Al autor del artículo se le escapa este importante punto en su larga disquisición. Si leyese en silencio el bloque mateano que va del versículo 13 al 25, no escuchará a ningún discípulo acercándose ni anteponiéndose a Pedro. Nadie se acercó ni se adelantó para aconsejar ni reprender al rústico judío con olor a pescado.
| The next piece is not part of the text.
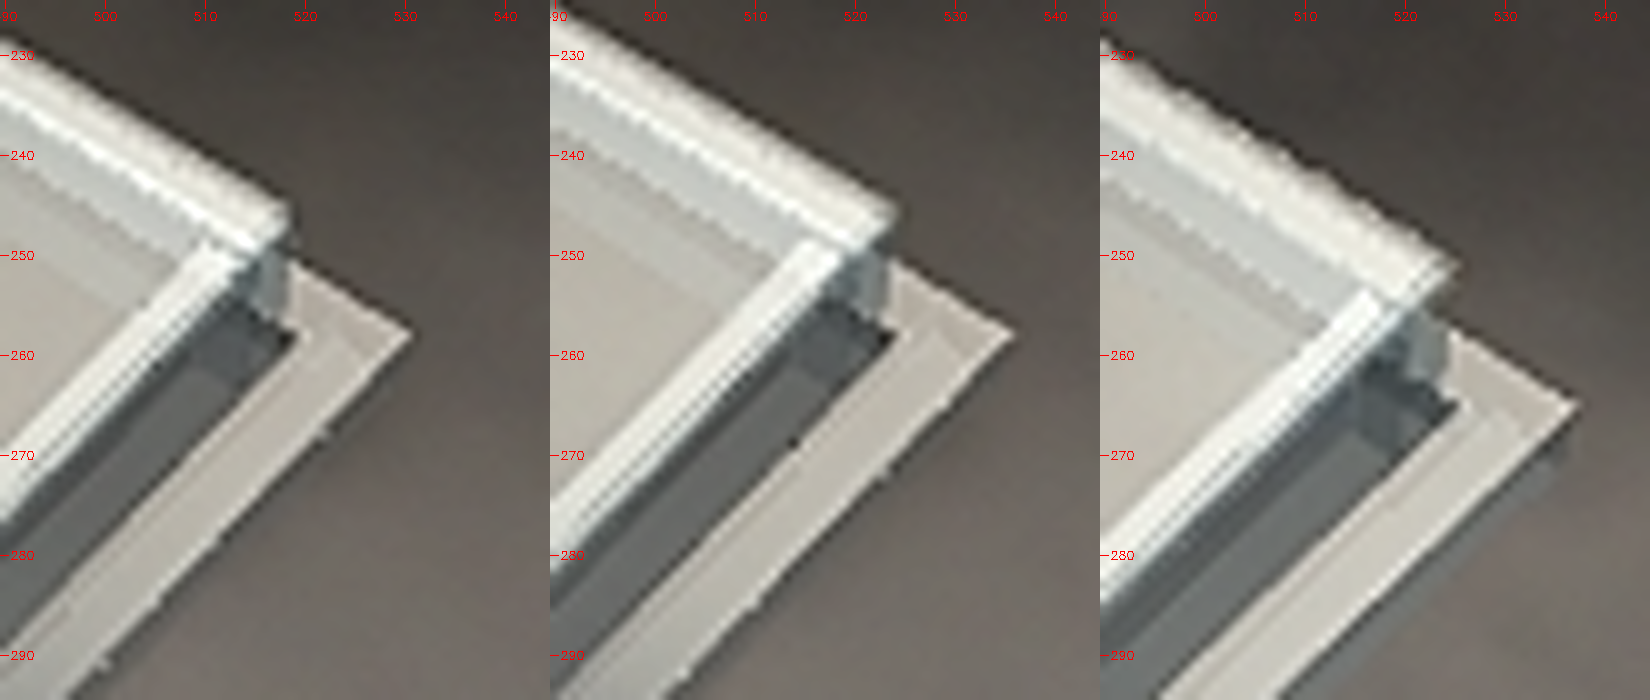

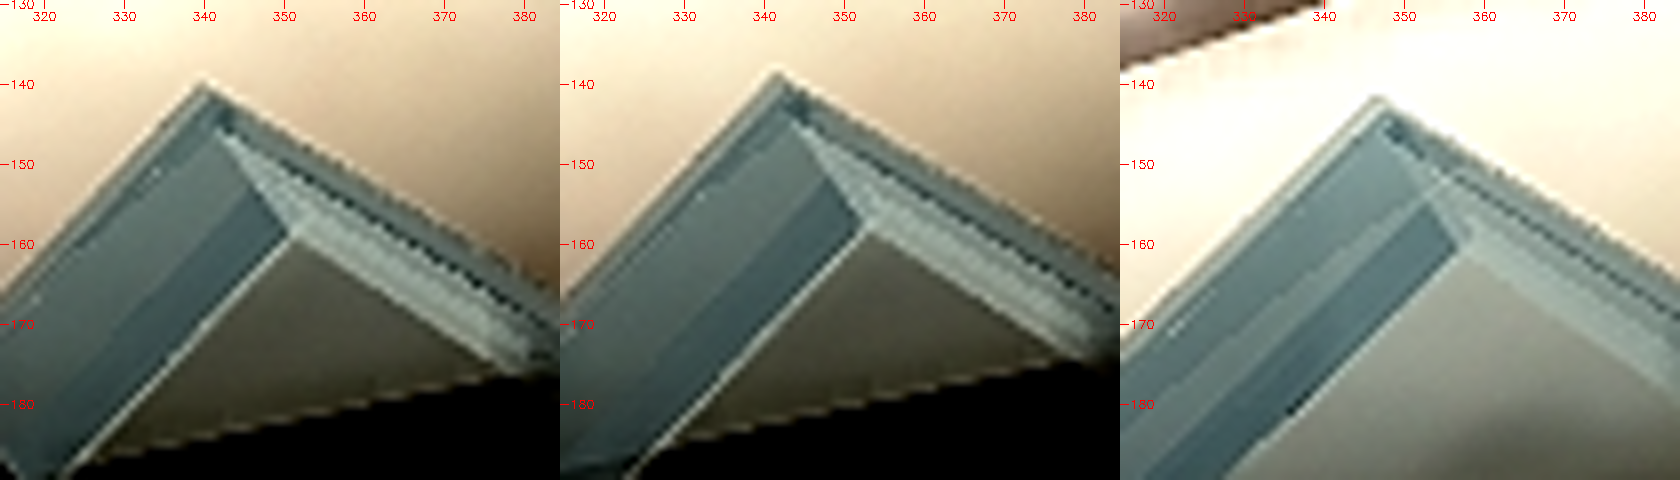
Nadie fue delegado tampoco para hacerlo; ni divina ni humanamente. El propio Cristo se reserva la absoluta potestad para corregir al elegido, a quien su Padre le reveló su identidad de Hijo, y a quien él mismo convirtió en piedra de su Iglesia para inmediatamente entregarle las llaves del Reino de los Cielos.

Por consiguiente, quien quiera oponerse a los inexpugnables planes de Dios a fin de favorecer los previstos impulsos disciplinarios del hombre, que lo haga. Pero sepa que está queriendo convertirse en profesor de su propio Maestro.

Noli docere magiſtrum tuum | No instruyas a tu maestro.